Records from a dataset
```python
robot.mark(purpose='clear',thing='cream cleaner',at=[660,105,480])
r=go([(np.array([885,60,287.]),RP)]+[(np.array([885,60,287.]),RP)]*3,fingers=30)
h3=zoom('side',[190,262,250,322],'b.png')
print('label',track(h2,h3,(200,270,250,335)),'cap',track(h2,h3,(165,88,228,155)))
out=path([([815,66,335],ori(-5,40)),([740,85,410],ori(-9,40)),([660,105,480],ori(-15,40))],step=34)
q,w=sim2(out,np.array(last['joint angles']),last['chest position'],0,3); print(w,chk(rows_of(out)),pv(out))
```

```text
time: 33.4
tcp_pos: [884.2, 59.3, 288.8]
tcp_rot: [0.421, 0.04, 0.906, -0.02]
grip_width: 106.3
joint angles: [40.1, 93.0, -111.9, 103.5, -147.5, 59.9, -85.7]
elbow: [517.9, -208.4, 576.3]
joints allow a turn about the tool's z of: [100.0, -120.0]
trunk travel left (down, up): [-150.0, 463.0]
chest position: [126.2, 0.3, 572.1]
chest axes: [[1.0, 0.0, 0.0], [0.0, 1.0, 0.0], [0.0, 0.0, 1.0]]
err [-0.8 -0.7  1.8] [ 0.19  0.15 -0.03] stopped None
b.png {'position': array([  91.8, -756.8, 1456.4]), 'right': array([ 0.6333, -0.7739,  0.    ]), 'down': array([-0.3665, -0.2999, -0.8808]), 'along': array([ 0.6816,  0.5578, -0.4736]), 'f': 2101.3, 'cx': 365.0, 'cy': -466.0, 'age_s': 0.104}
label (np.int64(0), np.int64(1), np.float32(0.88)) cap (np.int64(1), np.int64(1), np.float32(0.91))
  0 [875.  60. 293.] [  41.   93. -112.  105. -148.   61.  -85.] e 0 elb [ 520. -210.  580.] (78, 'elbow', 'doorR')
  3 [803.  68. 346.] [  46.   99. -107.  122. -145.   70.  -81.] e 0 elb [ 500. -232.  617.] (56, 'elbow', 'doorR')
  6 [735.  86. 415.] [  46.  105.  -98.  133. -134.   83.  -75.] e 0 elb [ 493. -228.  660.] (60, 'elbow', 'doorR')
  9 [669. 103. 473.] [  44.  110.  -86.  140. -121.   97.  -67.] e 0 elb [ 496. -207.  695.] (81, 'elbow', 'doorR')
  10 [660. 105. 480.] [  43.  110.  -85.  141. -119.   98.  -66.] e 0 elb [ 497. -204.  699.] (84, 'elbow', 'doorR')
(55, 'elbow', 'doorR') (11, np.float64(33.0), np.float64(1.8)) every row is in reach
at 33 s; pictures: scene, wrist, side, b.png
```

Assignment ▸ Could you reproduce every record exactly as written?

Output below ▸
```python
robot.mark(purpose='clear',thing='cream cleaner',at=[660,105,480])
r=go([(np.array([885,60,287.]),RP)]+[(np.array([885,60,287.]),RP)]*3,fingers=30)
h3=zoom('side',[190,262,250,322],'b.png')
print('label',track(h2,h3,(200,270,250,335)),'cap',track(h2,h3,(165,88,228,155)))
out=path([([815,66,335],ori(-5,40)),([740,85,410],ori(-9,40)),([660,105,480],ori(-15,40))],step=34)
q,w=sim2(out,np.array(last['joint angles']),last['chest position'],0,3); print(w,chk(rows_of(out)),pv(out))
```

```text
time: 33.4
tcp_pos: [884.2, 59.3, 288.8]
tcp_rot: [0.421, 0.04, 0.906, -0.02]
grip_width: 106.3
joint angles: [40.1, 93.0, -111.9, 103.5, -147.5, 59.9, -85.7]
elbow: [517.9, -208.4, 576.3]
joints allow a turn about the tool's z of: [100.0, -120.0]
trunk travel left (down, up): [-150.0, 463.0]
chest position: [126.2, 0.3, 572.1]
chest axes: [[1.0, 0.0, 0.0], [0.0, 1.0, 0.0], [0.0, 0.0, 1.0]]
err [-0.8 -0.7  1.8] [ 0.19  0.15 -0.03] stopped None
b.png {'position': array([  91.8, -756.8, 1456.4]), 'right': array([ 0.6333, -0.7739,  0.    ]), 'down': array([-0.3665, -0.2999, -0.8808]), 'along': array([ 0.6816,  0.5578, -0.4736]), 'f': 2101.3, 'cx': 365.0, 'cy': -466.0, 'age_s': 0.104}
label (np.int64(0), np.int64(1), np.float32(0.88)) cap (np.int64(1), np.int64(1), np.float32(0.91))
  0 [875.  60. 293.] [  41.   93. -112.  105. -148.   61.  -85.] e 0 elb [ 520. -210.  580.] (78, 'elbow', 'doorR')
  3 [803.  68. 346.] [  46.   99. -107.  122. -145.   70.  -81.] e 0 elb [ 500. -232.  617.] (56, 'elbow', 'doorR')
  6 [735.  86. 415.] [  46.  105.  -98.  133. -134.   83.  -75.] e 0 elb [ 493. -228.  660.] (60, 'elbow', 'doorR')
  9 [669. 103. 473.] [  44.  110.  -86.  140. -121.   97.  -67.] e 0 elb [ 496. -207.  695.] (81, 'elbow', 'doorR')
  10 [660. 105. 480.] [  43.  110.  -85.  141. -119.   98.  -66.] e 0 elb [ 497. -204.  699.] (84, 'elbow', 'doorR')
(55, 'elbow', 'doorR') (11, np.float64(33.0), np.float64(1.8)) every row is in reach
at 33 s; pictures: scene, wrist, side, b.png
```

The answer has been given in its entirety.